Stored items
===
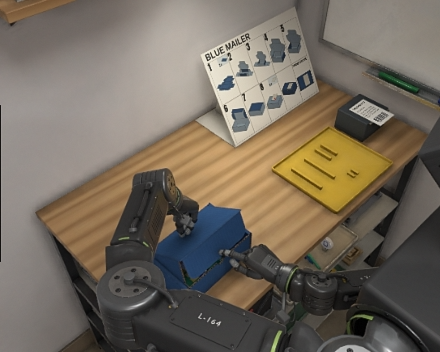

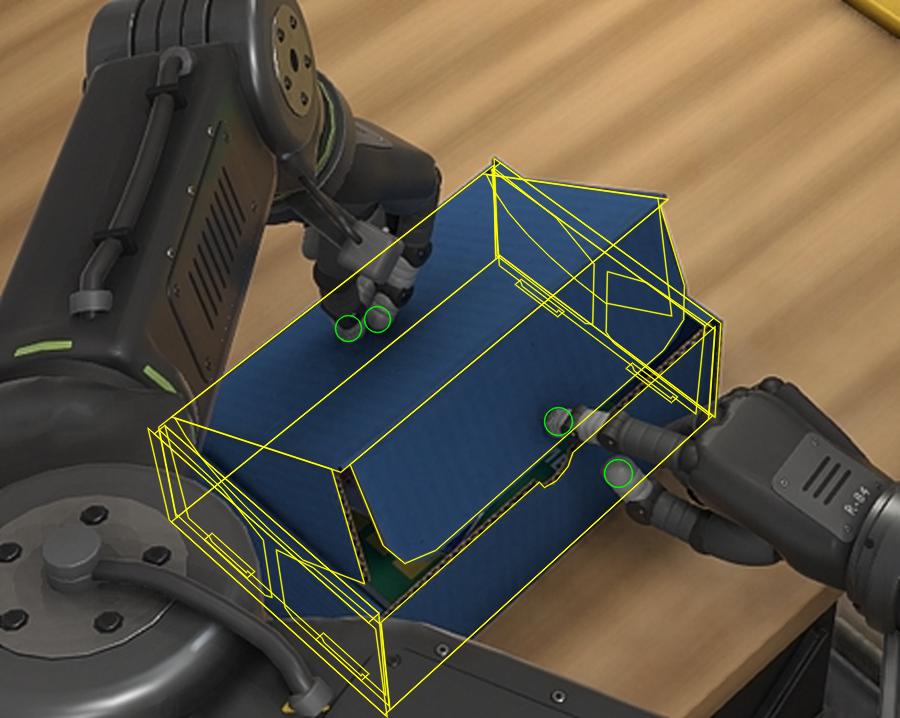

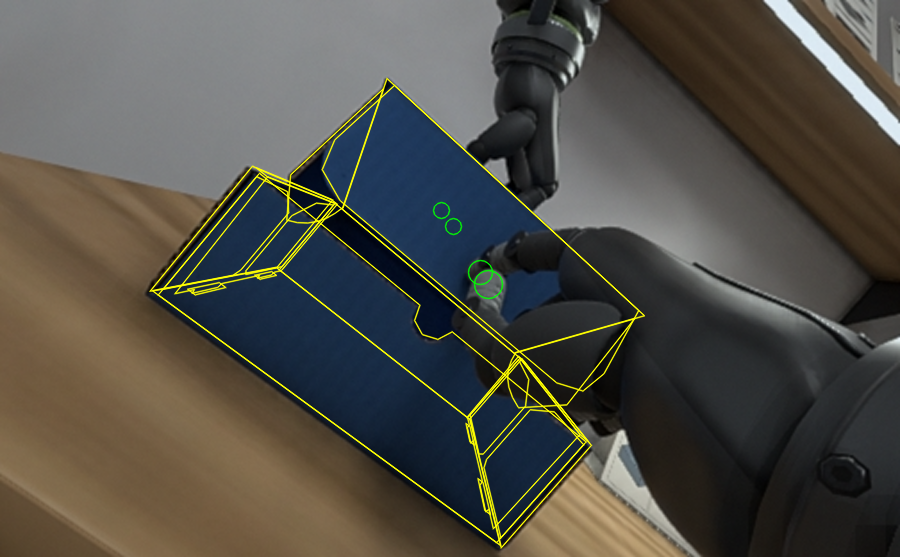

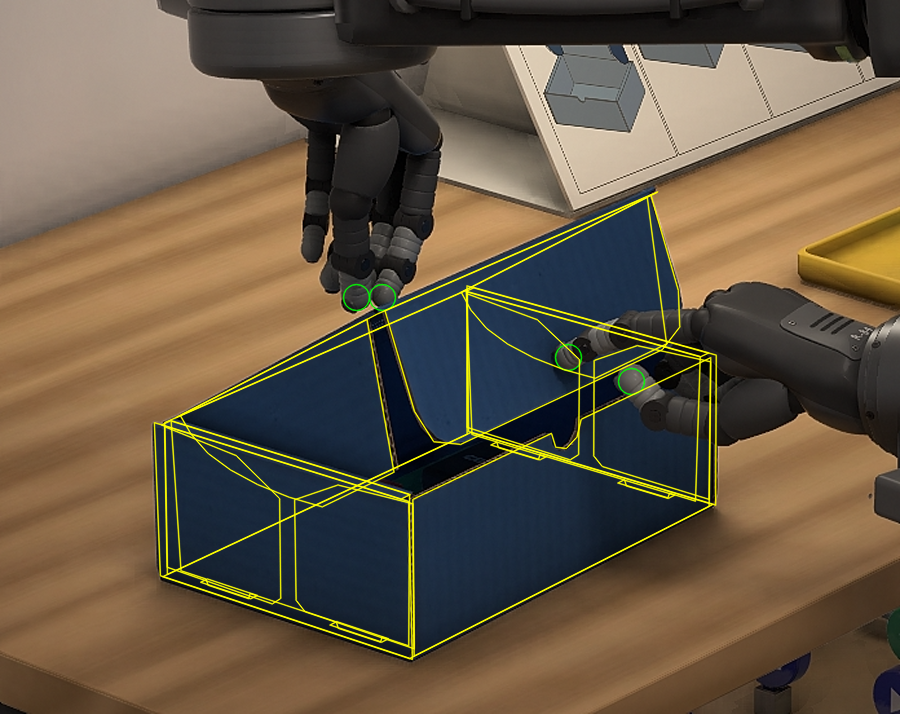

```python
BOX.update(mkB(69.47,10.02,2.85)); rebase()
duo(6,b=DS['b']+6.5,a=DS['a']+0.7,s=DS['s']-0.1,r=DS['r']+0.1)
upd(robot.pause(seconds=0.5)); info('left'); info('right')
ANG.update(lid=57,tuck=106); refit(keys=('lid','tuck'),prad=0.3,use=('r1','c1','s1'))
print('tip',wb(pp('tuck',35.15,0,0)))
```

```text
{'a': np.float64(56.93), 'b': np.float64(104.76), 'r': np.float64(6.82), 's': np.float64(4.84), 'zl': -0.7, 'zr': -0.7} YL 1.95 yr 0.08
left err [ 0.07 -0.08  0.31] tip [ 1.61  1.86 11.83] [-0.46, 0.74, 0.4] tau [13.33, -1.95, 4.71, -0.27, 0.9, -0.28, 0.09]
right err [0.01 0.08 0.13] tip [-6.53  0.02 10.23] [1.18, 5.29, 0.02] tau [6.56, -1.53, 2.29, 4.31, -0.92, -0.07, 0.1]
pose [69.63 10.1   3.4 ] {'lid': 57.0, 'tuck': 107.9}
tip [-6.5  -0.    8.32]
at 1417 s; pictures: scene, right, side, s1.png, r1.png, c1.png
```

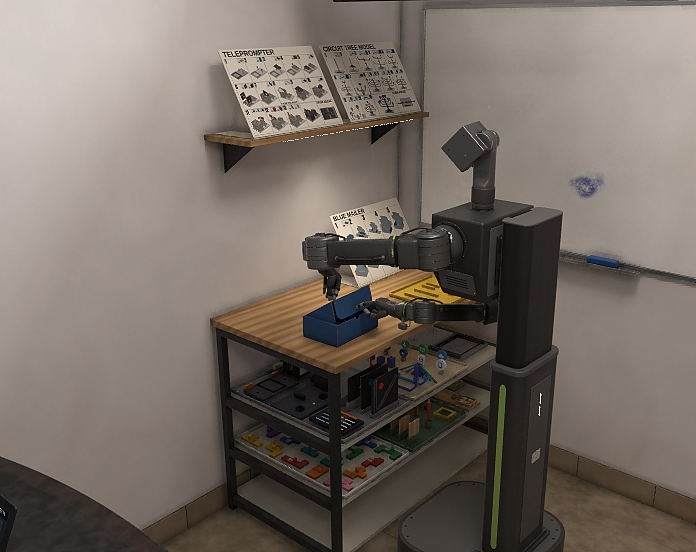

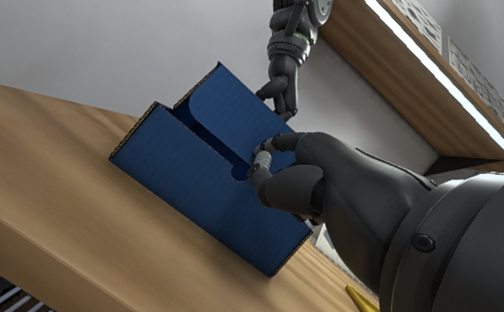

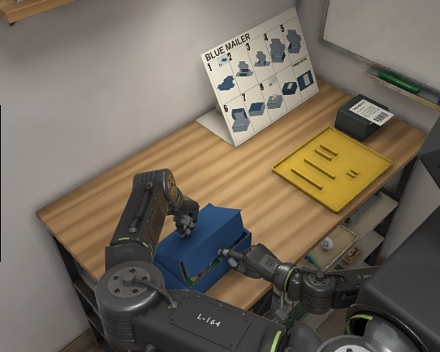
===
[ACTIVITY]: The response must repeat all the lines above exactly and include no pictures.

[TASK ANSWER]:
```python
BOX.update(mkB(69.47,10.02,2.85)); rebase()
duo(6,b=DS['b']+6.5,a=DS['a']+0.7,s=DS['s']-0.1,r=DS['r']+0.1)
upd(robot.pause(seconds=0.5)); info('left'); info('right')
ANG.update(lid=57,tuck=106); refit(keys=('lid','tuck'),prad=0.3,use=('r1','c1','s1'))
print('tip',wb(pp('tuck',35.15,0,0)))
```

```text
{'a': np.float64(56.93), 'b': np.float64(104.76), 'r': np.float64(6.82), 's': np.float64(4.84), 'zl': -0.7, 'zr': -0.7} YL 1.95 yr 0.08
left err [ 0.07 -0.08  0.31] tip [ 1.61  1.86 11.83] [-0.46, 0.74, 0.4] tau [13.33, -1.95, 4.71, -0.27, 0.9, -0.28, 0.09]
right err [0.01 0.08 0.13] tip [-6.53  0.02 10.23] [1.18, 5.29, 0.02] tau [6.56, -1.53, 2.29, 4.31, -0.92, -0.07, 0.1]
pose [69.63 10.1   3.4 ] {'lid': 57.0, 'tuck': 107.9}
tip [-6.5  -0.    8.32]
at 1417 s; pictures: scene, right, side, s1.png, r1.png, c1.png
```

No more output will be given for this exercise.